Have you reminded yourself of faq731-376 recently, or taken a look at posting policies: What is Engineering anyway: faq1088-1484
 
Thanks KENAT,

Regarding the Master Device Core Details, it’s a simplified version/part of a drawing from about 1973, and now I have had a quick look again, I have left off a few items and probably made it a bit confusing. I didn’t post the originals for fear of a telling off from the boss for posting confidential information on the net!
The female section is from a female view but the isometric is indeed male and I included it to try to stop confusion, as this is the core on one half of the die-cast tooling (maybe this was a bad idea)!


There is also a note about concentricity (please note simplified version is in metric):

ALL DIAMETERS TO BE CONCENTRIC TO WITHIN 0.003”

The outside features of this part on the drawing are also not relevant as it goes into multiple shaped parts.

I will probably fully redraw this version and add some notes to avoid confusion.


Thanks for the advise on the reference dimension to the internal 'slot' type feature in the top right drawing and position control, not sure why I did not think of this, I think I was worried about adding profile of a surface control to the slot and ‘double dimensioning’ between both drawing and it must have confused me.

Thank you once again for your speedy response.

Darren
 
RunningFree, to me it still looks like the image you posted has the cutting line shown in a view of the male part while the actual section is of the female. However, I appreciate this isn't a full drawing and don't want to nit pick irrelevant details as some on this site tend to. I only mentioned it because it confused me a bit initially.

If you redraw the core, you may want to reconsider that concentric note. I believe the meaning of concentric has evolved over the newer versions of the standard. If the requirement is just that the parts fit together you may be better using positional controls of the diameters, like shown in Appendix B of ASME Y14.5M-1994.

KENAT,

Have you reminded yourself of faq731-376 recently, or taken a look at posting policies: What is Engineering anyway: faq1088-1484
 
RunningFree,

If your drawings are for fabrication in-house, I see no problems with multiple drawings and master drawings. If you have decent document control, production will find the drawings they need.

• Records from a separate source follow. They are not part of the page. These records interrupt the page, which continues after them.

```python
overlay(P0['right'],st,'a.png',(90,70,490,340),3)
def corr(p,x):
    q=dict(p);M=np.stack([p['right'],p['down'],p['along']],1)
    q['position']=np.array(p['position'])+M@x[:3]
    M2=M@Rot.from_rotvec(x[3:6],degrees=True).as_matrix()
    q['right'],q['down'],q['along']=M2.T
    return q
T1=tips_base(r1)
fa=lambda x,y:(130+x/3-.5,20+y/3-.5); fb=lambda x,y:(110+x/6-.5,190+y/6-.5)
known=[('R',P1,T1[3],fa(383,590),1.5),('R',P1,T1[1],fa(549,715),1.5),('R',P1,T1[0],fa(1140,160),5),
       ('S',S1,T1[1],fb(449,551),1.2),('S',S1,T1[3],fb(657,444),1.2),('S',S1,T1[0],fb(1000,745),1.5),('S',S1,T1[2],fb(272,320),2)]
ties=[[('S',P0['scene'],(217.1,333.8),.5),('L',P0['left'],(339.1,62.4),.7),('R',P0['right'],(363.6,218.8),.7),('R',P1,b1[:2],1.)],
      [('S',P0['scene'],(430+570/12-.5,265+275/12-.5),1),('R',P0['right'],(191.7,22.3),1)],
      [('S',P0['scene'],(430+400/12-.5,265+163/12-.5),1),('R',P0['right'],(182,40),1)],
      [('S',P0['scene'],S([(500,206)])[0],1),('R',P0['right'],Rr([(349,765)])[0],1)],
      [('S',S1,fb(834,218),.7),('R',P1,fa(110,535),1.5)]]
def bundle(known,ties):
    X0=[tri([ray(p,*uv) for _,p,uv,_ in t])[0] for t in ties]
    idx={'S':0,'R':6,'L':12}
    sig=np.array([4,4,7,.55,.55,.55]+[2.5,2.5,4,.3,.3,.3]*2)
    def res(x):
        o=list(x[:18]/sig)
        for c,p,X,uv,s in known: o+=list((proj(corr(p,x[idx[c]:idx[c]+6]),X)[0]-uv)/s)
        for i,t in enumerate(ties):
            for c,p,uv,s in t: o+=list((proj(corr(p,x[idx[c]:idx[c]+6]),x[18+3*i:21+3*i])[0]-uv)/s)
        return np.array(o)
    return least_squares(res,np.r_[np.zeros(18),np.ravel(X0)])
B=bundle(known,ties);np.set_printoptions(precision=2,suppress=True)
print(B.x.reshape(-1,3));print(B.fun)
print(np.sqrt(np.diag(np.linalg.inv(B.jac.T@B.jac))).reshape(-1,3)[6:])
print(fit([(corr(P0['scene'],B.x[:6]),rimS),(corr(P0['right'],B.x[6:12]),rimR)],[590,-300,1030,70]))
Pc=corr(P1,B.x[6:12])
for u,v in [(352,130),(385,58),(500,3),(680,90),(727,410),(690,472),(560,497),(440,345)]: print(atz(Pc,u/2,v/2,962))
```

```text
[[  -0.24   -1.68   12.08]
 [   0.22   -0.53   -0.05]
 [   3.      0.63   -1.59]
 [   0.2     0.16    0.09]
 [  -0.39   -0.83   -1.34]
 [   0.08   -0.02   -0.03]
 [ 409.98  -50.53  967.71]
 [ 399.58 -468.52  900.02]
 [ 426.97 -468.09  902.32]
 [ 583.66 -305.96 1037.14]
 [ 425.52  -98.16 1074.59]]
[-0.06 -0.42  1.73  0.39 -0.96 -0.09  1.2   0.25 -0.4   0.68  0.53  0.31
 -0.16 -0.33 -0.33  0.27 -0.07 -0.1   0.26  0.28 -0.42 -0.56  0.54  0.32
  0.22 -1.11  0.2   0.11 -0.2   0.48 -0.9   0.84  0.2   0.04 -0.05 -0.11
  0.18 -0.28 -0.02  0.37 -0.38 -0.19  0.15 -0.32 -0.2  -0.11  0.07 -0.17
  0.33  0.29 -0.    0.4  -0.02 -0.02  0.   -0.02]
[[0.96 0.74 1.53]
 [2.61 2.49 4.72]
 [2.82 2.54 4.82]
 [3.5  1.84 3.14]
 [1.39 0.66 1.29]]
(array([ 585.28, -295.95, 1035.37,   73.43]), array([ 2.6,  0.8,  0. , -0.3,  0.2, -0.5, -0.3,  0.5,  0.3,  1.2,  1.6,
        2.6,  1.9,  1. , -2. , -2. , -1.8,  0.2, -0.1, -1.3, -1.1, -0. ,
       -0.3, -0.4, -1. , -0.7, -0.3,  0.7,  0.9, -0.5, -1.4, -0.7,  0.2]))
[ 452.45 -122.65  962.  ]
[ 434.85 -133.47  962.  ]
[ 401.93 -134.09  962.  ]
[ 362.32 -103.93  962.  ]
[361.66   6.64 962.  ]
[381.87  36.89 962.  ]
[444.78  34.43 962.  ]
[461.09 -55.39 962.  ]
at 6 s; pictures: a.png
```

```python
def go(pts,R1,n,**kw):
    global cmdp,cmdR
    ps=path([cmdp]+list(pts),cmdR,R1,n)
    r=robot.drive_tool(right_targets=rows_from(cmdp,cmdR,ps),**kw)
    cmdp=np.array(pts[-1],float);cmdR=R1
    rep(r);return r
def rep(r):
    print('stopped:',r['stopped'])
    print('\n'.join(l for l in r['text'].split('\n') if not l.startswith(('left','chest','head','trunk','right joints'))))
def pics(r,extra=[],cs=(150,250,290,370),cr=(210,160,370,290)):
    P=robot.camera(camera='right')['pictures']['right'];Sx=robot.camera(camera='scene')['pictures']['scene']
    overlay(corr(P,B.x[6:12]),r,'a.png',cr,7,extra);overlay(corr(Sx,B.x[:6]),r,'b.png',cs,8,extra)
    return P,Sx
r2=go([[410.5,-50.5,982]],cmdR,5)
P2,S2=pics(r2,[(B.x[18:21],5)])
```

If fabrication is sub-contracted, your purchasing department needs to know what drawings to send out. The simple way is for all the information to be on one drawing, and for purchasing to send each and every page of the drawing to the sub-contractor. If some critical view must be repeated on several drawings, engineering can check the drawings carefully. Engineering can control the quality of their drawings. They cannot control purchasing, or the sub-contractor.